Pertinent to us, the French patent office at the time of early aviation was the Office de Brevets, lasting as such from 1791-1900.
The immediate successor to the Office de Brevets was L'Office des brevets d'invention et des marques de fabrique, in 1900, renamed as the "Office national de la propriété industrielle", or "ONPI" en 1902. This was in turn succeeded by the INPI (France), in 1951.
Sources listing historic French aero patents include:
- INPI's advanced search online
- the USPTO's Subject-Matter Index
- CdB which seems to extend from 1879 to 1883.
- 1884-1889 is the period when this wiki has the least coverage. BOPI Tomes 1-10 should cover this period.
- 1890 is very light. BOPI Tomes should cover this.

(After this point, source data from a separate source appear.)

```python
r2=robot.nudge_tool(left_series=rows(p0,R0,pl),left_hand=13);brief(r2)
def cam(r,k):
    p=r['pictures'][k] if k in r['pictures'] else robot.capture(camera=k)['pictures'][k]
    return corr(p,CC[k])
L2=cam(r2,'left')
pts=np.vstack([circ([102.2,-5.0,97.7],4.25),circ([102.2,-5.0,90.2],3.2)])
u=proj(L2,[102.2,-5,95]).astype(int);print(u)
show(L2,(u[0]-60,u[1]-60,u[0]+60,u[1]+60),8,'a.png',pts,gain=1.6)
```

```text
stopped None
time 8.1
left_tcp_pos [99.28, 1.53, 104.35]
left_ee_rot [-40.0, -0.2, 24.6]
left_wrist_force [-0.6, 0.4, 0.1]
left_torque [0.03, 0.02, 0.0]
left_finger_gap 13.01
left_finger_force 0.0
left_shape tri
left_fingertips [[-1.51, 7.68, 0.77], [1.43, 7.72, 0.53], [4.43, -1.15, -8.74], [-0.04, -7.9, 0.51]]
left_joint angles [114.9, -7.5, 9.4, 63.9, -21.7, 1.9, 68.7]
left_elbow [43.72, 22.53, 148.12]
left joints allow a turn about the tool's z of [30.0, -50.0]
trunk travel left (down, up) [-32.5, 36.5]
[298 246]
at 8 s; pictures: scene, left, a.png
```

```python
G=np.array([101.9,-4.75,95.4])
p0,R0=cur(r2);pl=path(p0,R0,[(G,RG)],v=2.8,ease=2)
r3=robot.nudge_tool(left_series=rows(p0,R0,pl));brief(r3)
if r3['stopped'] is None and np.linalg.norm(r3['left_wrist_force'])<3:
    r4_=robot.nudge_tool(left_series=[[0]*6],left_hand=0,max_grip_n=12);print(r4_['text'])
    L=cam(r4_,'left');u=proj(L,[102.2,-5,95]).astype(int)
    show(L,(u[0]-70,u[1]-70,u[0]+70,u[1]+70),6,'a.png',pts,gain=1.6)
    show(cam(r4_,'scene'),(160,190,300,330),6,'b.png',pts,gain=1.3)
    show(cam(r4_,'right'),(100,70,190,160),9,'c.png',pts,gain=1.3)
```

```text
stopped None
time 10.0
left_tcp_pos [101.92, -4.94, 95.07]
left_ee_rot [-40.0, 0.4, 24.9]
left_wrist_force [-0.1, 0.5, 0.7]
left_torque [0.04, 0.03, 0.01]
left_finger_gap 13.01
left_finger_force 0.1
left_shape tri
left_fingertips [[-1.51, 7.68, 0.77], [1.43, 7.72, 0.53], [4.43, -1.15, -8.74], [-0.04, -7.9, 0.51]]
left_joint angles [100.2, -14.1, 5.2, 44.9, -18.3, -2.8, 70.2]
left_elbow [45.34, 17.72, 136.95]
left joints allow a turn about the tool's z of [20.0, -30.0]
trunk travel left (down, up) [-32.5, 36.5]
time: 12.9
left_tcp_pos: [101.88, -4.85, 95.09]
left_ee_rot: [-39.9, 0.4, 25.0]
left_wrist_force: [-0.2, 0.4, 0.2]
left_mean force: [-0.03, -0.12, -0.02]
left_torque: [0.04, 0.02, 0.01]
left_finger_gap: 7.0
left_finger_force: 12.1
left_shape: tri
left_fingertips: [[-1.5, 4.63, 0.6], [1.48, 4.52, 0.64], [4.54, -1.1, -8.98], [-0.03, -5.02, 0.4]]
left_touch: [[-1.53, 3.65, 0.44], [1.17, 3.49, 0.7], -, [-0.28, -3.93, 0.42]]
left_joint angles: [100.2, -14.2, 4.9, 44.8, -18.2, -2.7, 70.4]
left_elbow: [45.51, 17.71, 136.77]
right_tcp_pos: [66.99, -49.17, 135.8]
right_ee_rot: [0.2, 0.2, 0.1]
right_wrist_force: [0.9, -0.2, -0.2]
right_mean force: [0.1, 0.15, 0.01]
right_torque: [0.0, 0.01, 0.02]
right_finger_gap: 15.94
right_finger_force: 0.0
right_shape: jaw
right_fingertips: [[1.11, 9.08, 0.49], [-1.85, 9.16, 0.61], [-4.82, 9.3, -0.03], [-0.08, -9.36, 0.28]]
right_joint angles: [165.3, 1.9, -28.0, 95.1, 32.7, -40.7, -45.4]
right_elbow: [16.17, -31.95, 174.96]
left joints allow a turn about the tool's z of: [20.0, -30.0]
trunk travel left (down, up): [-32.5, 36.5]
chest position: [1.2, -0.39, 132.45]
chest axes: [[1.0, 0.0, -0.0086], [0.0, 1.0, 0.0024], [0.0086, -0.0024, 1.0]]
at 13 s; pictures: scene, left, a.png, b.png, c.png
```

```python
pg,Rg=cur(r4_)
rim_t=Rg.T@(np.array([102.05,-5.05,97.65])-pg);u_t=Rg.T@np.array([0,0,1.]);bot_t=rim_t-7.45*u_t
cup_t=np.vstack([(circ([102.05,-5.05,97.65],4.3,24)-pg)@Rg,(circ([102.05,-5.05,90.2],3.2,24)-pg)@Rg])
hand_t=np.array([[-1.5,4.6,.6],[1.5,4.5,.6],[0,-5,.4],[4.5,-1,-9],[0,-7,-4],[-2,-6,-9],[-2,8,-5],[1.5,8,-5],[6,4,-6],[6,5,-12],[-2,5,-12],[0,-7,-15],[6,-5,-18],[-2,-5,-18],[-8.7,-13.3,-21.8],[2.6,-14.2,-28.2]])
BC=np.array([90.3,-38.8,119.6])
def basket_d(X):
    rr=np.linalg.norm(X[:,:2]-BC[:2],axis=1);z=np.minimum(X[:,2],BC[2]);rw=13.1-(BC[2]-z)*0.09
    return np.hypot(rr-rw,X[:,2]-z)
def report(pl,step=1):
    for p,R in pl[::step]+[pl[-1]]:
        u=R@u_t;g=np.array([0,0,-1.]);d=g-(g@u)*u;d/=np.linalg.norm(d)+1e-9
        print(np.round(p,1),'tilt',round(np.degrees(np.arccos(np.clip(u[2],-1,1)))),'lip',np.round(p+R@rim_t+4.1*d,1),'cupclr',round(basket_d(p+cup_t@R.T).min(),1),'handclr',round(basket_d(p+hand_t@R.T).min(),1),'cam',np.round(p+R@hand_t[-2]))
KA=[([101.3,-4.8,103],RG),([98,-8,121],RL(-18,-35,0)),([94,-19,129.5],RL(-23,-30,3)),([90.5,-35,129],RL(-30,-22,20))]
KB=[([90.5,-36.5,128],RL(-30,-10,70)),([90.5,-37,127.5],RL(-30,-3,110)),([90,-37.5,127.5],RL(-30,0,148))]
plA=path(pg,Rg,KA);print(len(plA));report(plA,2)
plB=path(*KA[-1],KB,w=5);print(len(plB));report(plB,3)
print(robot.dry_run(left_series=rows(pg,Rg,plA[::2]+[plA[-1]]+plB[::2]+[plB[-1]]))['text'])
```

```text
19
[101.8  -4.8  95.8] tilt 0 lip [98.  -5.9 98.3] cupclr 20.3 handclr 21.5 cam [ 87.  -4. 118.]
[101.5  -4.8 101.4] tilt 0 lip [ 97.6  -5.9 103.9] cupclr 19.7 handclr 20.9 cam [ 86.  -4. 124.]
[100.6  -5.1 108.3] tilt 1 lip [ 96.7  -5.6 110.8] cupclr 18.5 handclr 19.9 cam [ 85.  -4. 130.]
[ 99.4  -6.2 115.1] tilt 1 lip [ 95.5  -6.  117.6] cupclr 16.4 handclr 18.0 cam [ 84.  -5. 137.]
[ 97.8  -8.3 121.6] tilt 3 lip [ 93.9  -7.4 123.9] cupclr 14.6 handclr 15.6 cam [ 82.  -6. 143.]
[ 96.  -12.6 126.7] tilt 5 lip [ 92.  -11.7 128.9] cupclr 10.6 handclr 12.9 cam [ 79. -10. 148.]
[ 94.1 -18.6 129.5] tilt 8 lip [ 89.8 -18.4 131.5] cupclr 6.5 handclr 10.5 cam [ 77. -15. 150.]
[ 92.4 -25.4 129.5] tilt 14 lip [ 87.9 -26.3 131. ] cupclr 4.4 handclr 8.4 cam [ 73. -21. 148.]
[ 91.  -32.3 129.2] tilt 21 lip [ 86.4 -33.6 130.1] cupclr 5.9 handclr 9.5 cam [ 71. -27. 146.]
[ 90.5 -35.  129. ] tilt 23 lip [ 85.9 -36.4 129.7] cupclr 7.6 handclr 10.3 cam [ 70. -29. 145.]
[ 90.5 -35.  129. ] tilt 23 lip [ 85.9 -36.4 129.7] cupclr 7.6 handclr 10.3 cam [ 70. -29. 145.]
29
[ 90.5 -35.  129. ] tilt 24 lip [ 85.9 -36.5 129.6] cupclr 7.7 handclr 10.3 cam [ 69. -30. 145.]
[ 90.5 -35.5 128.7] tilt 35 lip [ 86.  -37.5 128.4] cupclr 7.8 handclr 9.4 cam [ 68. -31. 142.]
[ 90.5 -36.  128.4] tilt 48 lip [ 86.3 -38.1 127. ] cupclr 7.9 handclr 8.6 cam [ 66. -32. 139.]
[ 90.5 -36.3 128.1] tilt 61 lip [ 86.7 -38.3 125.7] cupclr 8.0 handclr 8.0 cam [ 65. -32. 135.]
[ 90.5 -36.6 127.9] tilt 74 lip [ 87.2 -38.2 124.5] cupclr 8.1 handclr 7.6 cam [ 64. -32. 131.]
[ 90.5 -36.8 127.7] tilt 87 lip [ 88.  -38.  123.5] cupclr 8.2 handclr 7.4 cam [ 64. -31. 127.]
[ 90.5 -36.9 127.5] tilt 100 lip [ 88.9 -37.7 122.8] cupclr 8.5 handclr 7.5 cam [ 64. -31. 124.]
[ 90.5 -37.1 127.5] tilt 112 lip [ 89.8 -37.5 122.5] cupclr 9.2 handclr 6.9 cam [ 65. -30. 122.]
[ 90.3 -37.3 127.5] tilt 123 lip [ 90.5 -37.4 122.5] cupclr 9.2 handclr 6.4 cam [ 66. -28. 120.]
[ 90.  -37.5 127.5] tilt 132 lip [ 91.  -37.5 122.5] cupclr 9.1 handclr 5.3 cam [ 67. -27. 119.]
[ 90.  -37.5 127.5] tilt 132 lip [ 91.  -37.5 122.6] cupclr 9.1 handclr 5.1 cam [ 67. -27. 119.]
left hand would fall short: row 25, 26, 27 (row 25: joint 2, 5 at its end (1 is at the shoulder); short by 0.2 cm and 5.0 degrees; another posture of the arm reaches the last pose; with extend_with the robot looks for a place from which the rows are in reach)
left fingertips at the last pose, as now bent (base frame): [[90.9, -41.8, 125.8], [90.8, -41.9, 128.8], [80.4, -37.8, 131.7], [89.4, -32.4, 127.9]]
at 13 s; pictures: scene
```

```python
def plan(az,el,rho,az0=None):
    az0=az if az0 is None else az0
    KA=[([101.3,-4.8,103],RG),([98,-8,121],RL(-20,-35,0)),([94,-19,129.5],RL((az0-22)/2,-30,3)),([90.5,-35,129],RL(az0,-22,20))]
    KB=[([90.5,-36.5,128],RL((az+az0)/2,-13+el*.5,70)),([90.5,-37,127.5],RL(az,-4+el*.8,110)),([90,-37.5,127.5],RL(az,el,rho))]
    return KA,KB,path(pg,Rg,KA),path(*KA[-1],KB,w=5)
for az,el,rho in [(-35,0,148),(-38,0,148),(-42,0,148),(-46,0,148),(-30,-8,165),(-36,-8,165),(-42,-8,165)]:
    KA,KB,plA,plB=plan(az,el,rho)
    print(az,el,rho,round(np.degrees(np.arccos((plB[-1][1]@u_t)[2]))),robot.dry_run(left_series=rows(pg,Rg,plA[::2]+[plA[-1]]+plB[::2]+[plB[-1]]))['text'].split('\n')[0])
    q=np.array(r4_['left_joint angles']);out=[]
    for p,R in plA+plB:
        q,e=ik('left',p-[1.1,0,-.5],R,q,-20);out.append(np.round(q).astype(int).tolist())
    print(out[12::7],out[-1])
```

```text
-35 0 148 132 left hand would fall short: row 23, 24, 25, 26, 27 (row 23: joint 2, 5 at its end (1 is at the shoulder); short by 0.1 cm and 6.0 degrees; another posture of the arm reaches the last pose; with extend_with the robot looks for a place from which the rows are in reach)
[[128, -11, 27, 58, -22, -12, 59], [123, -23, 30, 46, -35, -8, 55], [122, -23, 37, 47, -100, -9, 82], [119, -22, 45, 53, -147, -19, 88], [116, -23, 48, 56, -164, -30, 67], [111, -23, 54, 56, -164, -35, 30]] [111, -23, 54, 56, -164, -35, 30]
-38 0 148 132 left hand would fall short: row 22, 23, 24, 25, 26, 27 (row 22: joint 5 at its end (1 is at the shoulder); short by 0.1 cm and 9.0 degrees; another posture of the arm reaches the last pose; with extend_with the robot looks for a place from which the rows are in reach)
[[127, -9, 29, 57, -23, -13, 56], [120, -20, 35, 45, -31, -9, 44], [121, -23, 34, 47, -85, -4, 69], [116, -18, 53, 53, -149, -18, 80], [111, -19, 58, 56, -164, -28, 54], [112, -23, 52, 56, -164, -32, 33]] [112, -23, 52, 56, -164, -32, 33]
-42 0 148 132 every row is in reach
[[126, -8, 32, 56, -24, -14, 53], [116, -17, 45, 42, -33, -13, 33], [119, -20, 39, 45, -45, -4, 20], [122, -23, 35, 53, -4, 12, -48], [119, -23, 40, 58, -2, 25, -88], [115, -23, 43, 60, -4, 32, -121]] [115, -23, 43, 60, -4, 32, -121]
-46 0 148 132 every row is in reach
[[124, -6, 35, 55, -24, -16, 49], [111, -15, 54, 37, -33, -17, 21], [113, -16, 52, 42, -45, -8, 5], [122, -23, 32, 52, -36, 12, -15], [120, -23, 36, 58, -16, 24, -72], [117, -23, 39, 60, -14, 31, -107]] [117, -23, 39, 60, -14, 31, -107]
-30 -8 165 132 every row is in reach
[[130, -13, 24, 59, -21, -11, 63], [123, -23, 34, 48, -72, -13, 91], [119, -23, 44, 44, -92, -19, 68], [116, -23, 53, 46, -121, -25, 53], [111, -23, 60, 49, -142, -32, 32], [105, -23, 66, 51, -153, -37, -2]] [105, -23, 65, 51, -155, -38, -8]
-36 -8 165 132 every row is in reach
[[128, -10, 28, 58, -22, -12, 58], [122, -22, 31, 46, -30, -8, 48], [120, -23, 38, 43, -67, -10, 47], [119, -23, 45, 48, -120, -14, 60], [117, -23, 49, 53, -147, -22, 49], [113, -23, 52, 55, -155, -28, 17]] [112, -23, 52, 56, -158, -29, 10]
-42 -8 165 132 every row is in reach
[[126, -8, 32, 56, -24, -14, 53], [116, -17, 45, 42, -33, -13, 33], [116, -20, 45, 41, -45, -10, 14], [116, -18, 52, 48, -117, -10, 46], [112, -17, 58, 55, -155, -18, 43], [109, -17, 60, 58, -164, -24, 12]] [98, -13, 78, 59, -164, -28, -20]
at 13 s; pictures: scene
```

- BOPI's Tome 11 has good coverage of 1891
- We have some patents from 1896, but not from BOPI
- 1899 has coverage from both BOPI and L'Aérophile
- espacenet really kicks in in 1901.
Some source info: Institut national de la propriété industrielle
Patent agents
Patents were generally submitted to the Office de Brevets by agents, with offices concentrated in Paris. Gabriel Galvez-Behar presents the following data regarding the growth and location of these offices:[1]
Les cabinets d’agents de brevets en France | ||||
---|---|---|---|---|
1881 | 1989 | 1901 | 1911 | |
Nombre de cabinets | 64 | 75 | 81 | 82 |
Part des cabinets parisidens | 89 % | 85 % | 81 % | 100% |
Part des cabinets parisidens installés dans le Xe arrondissement | 24,5 % | 34,5 % | 30,6 % | 20 % |
He also mentions a grouping in the IXe, Xe, and XIe, which in 1881 comprised more than half of the offices.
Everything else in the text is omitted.